Since getting a second opinion at the Royal Marsden I have stayed there for my treatment,mainly because I get regular scans which is something I had to fight for in West Sussex.
It really makes me angry that when we have secs we have to fight for treatment.

Hi happyfeet
I just want to say that I agree with everyone else here. Your experience sounds dreadful. I got a second opinion from the marsden and stayed with them for my treatment. They completed all my life insurance forms at the marsden and I received payment in the middle of last year. the secondary breast cancer nurses there have been wonderful and have helped me with all my forms - disability allowance,blue badge etc.
I was also reffered to the Macmillan nurses via my GP. They come to visit me regularly and are helpful in so many ways I can’t begin to list them!
Mxx

Happyfeet, it sounds like nothing is going your way, and you have my sympathy, but if I might be so bold, I think the main thing is to focus on the here and now - because you can’t change the past, and you can’t prevent those you love from becoming ill). Obviously, you’ve had a bad experience with your last Oncologist, and it’s understandable that you feel bitter (and as Lucinda say’s people with secondaries shouldn’t have to fight for treatment). But the sad fact is that people with secondaries do frequently have to fight for treatment. Like you, my first Oncologist was terrible, and I also voted with my feet (and I know several others who have had similar problems).
It’s good that you have moved to the Marsden, because you’re getting treatment now, but if you feel they are not being communicative /pro-active / encouraging, why not explain how you feel? Maybe you could take someone along to give you moral support? With regard to the insurance situation, and worries about your son, why not ask for an appointment with a Breast Care Nurse at your next consultation, and talk things through?
Finally, I know this is no consulation, but if your Oncologist is uncertain about your prognosis, surely that is preferable to a certain terminal prognosis? The words that have given me most comfort (and may also comfort you), were spoken by my Oncologist. He said people simply do not die of bone metastases. So when the think the grim reaper is looking over your shoulder, poke him in the eye.

Thanks for your kind words and understanding ladies. Just to clarify, lest it appear that I am just a moaning minnie unable to get on with any Oncologist - I went for 2nd opinion at the Marsden, they gave advice on treatment but said best to stay with local hospital, which I have done but changed Oncologist hence stuck in the same system.

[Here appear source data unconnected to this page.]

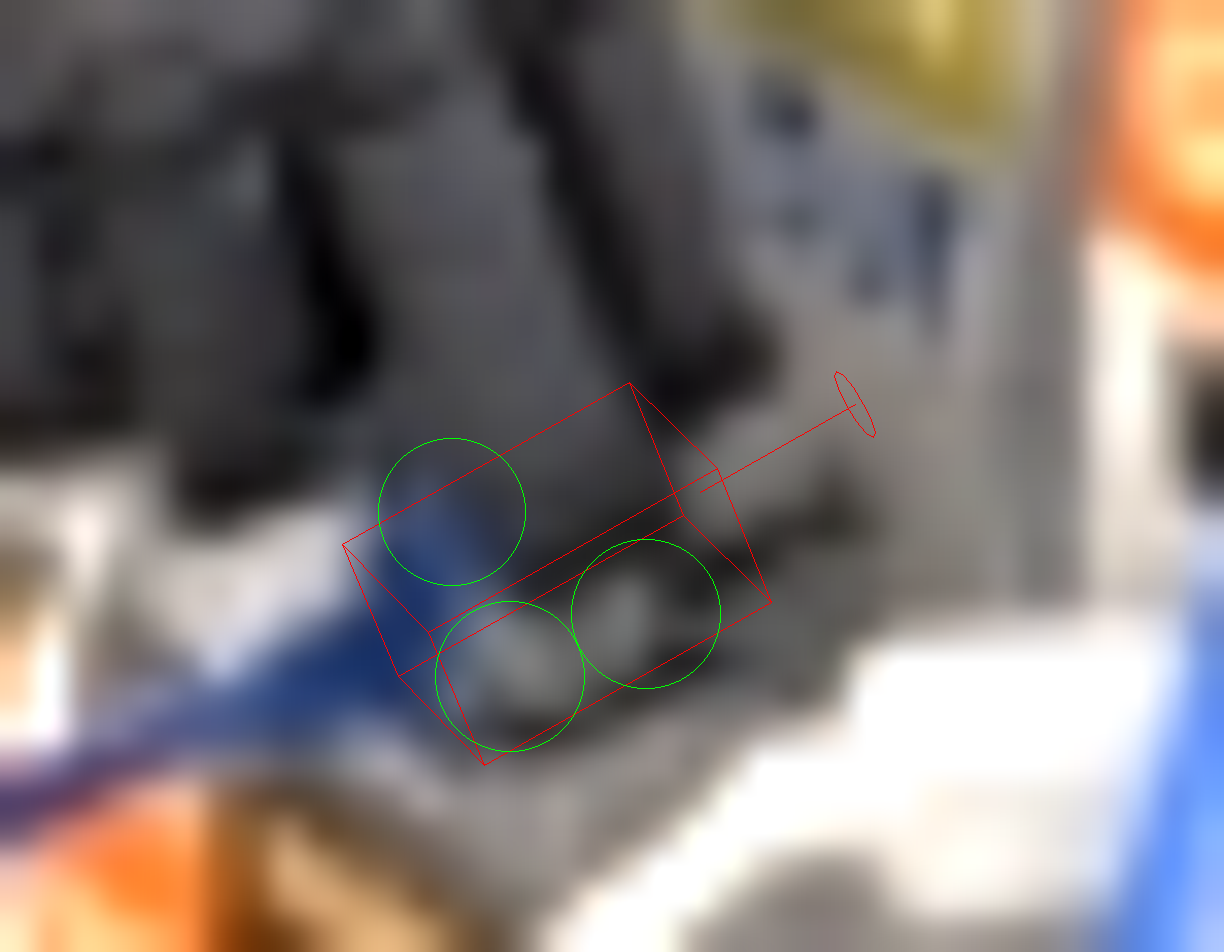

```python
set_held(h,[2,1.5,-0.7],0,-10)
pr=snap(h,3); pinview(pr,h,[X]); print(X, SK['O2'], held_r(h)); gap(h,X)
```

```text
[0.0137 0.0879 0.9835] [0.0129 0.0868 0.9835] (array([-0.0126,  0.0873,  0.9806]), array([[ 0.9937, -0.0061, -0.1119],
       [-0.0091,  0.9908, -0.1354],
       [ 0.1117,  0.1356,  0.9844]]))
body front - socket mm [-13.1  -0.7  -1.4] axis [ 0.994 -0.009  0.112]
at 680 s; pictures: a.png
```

Lemongrove, I read your posts and know that you are very knowledgeable. I wish either of my Oncologists had said that “you don’t die of bone mets”, I’ve had a much blacker picture painted and I can’t seem to un-paint it, however much I try to live in the here and now.I spoke to a BCN yesterday at my local hospital and she is coming to my appt tomorrow with me. I will try not to get worked up or tearful. Best wishes everyone x

Hi Happyfeet

Aargh - the curse of the wrongly-hit-key. Had just typed a post of epic proportions and it disappeared.

Sorry you’ve been having a rubbish time of it.

The jist of my incredibly long post:

I was treated in Northants - not impressed with staff attitude to stage IV
Had second opinion at the Marsden who said have chemo locally
Had chemo locally but things got worse to the point that I started to dread going to see anyone (apart from the chemo staff who were fab)
Went to see GP and voted with my feet. Transferred to the Marsden
Go down a couple of times every 2-3 months for scans / results (usually 3-4 days apart). 150 mile round trip on the train but can book cheap seats in advance and also get a couple of days out in London which is always good for the soul!
Have arranged to have my monthly Zometa locally and GP has been brilliant in helping to arrange this.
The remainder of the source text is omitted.